Of course that's who jeff means.
Leftists implicitly trust anyone who's hostile to the US
From Amazon:
You know what I'm not seeing in this bio? Any experience, education, or expertise that gives Mrs. Kristian any credibility whatsoever on the subjects of geopolitics, Middle Eastern history, or military to support her supposition that Trump's approach won't work. She basically just offered a shallow history and an "analysis" comprised of a rehash of Democratic talking points about how the Iran deal totally would have worked if only mean old Donald Trump hadn't thrown it out...while ignoring that Iran hasn't been an honest partner in negotiations at any point in the last 40 years.
But she works for some left-libertarian defense "think-tank" run by some guy who runs a Super PAC (and also has no relevant experience, education, or expertise), so I guess that means we should just accept her argument as gospel truth.
What's the matter, Reason? Couldn't find anyone who'd actually worked in the Middle East to parrot the Koch Party line?
Wow, nice find.
Not that my own credentials are any better, but I'm not the one writing foreign policy pieces for the flagship of free market libertarianism either.
Michael Young used to write here, and had extensive knowledge of the MidEast. He still around?
Last article Michael Young wrote for Reason was in 2014. Here's his Reason bio, by the way:
"Michael Young is a contributing editor at Reason. He is a senior editor at the Carnegie Middle East Center in Beirut and editor of Diwan, Carnegie’s Middle East blog.
Previously, he was opinion editor, as well as a columnist, for the Daily Star newspaper in Lebanon. He writes a biweekly commentary for the National (Abu Dhabi) and is author of The Ghosts of Martyrs Square: An Eyewitness Account of Lebanon's Life Struggle. The book was selected by the Wall Street Journal as one of its ten notable books of 2010, and won the Silver Prize in the Washington Institute for Near East Policy's book prize competition of 2010.

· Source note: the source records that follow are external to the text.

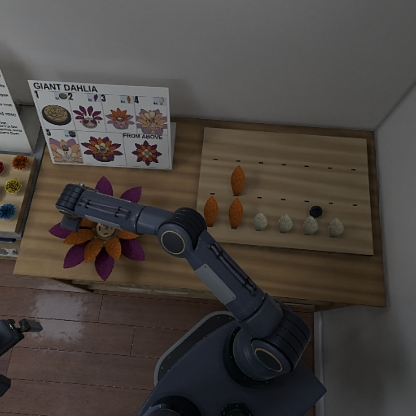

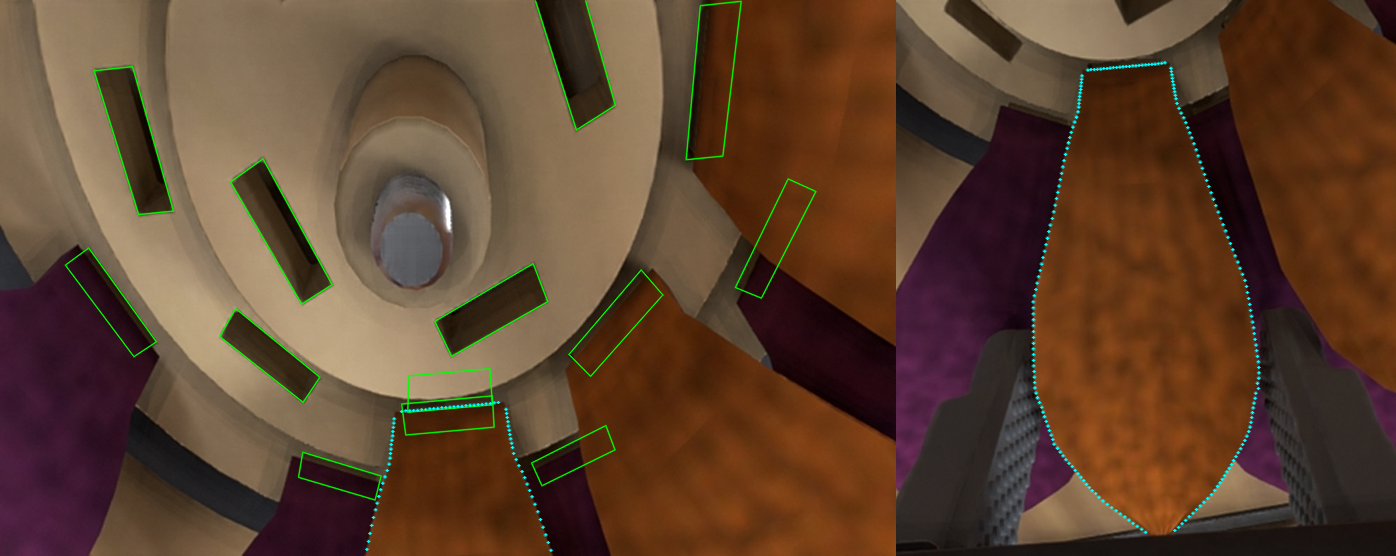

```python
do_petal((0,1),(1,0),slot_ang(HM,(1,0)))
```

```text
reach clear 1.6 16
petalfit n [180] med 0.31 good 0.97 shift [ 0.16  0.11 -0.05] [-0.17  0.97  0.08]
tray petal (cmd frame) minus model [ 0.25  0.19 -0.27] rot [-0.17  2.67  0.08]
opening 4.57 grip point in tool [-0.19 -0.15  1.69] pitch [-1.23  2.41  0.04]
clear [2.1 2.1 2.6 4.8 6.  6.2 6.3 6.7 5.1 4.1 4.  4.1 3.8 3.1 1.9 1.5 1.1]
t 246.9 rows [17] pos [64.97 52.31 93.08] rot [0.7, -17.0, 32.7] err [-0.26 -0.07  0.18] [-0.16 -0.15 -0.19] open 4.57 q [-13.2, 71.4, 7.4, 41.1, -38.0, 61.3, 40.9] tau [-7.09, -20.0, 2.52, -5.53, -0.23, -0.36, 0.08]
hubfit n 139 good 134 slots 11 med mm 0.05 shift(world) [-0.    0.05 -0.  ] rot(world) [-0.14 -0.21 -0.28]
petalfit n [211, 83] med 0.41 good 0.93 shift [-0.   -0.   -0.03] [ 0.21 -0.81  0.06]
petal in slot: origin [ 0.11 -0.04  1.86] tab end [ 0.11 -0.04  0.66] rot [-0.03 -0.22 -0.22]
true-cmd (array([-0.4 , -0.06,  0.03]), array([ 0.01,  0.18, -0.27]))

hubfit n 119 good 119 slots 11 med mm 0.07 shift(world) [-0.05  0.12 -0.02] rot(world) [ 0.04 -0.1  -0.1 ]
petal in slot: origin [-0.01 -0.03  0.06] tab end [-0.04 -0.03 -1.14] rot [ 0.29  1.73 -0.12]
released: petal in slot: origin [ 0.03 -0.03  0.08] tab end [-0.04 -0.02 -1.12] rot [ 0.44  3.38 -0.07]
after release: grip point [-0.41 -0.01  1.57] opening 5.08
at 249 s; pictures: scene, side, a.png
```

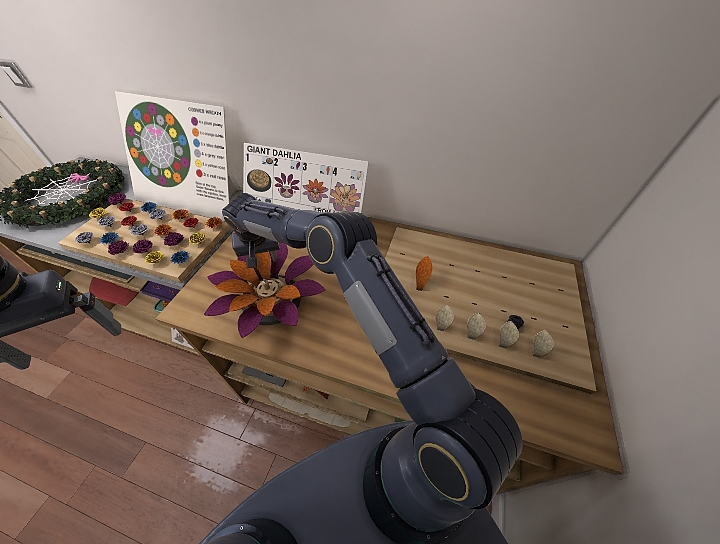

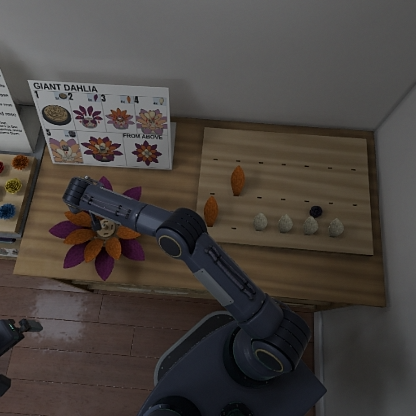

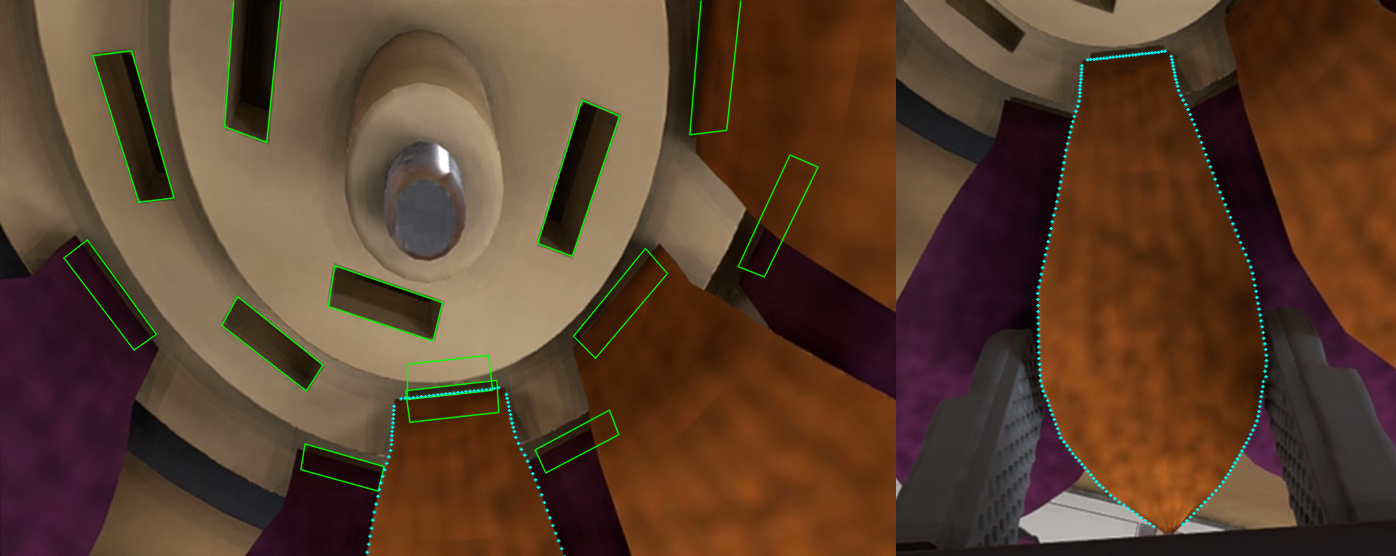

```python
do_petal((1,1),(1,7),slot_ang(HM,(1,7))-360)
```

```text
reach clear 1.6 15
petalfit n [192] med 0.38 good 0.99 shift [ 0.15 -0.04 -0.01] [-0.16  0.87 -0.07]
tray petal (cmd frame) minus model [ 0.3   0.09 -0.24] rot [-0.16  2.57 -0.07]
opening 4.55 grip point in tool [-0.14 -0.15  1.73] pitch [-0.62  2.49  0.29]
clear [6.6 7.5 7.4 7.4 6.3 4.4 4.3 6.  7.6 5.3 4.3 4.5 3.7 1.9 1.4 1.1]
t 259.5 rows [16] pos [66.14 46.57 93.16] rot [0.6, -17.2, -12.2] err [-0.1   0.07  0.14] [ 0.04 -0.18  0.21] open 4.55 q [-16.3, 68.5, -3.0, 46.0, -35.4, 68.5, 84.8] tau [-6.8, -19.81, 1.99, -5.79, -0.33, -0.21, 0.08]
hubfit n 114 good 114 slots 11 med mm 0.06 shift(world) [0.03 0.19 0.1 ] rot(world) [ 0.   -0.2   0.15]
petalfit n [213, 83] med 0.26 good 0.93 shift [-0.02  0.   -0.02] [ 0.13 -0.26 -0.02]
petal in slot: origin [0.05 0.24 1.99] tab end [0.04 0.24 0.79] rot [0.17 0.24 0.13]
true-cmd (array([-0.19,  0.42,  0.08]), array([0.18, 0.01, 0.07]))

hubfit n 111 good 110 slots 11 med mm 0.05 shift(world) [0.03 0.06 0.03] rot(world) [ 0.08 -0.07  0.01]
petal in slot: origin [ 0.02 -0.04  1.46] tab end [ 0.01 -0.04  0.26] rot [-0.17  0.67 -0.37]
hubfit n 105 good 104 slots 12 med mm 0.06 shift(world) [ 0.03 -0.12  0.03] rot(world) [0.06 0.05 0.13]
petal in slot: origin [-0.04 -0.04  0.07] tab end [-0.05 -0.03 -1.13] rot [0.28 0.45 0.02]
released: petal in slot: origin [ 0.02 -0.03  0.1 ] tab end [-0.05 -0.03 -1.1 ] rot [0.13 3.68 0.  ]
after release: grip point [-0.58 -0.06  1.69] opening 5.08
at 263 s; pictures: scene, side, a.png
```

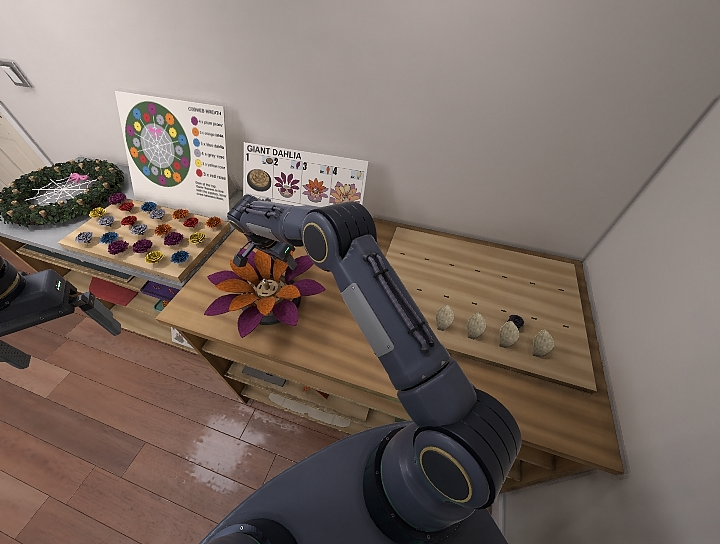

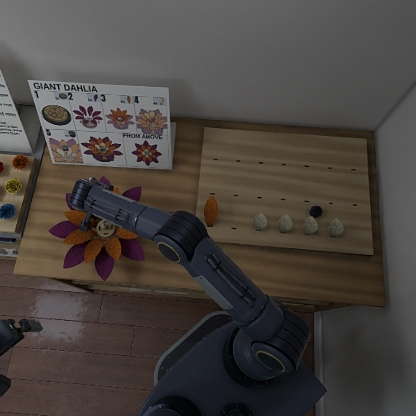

His work has appeared in The New York Times, The New York Times Magazine, The Wall Street Journal, Slate, the International Herald Tribune, Los Angeles Times and numerous other publications. Young regularly discusses the Middle East on a variety of radio and television networks, including CNN, Fox News Channel, the BBC, NPR, Radio Netherlands International, the Voice of America, and Radio France International.
He is a graduate of the American University of Beirut and of the Johns Hopkins School of Advanced International Studies."
And here is Bonnie Kristian's Reason bio:
"Bonnie Kristian is a fellow at Defense Priorities and contributing editor at The Week. Her writing has also appeared at Time Magazine, CNN, Politico, USA Today, the Los Angeles Times, Relevant Magazine, The Hill, and The American Conservative, among other outlets."
As well as her personal website bio:
"Bonnie Kristian is an experienced journalist skilled in compelling opinion writing, concise news delivery, and meticulous editing.
As a contributing editor at The Week, Bonnie writes feature articles on foreign policy, religion, criminal justice, urbanism, civil liberties, electoral politics, and more. As a fellow at Defense Priorities, her op-eds have been published at outlets including USA Today, Defense One, the Los Angeles Times, CNN, Politico, Time, Reason, National Interest, and The American Conservative. Bonnie’s first book, A Flexible Faith: Rethinking What It Means to Follow Jesus Today, was published with an imprint of Hachette Book Group in 2018. A graduate of Bethel Seminary, she lives in Saint Paul, Minnesota, with her husband and twin sons."
Basically, they replaced the person who had real-world experience and education with a blogger who lives on a farm in Minnesota whose expertise is that she got some articles published. And that's their foreign policy analysis.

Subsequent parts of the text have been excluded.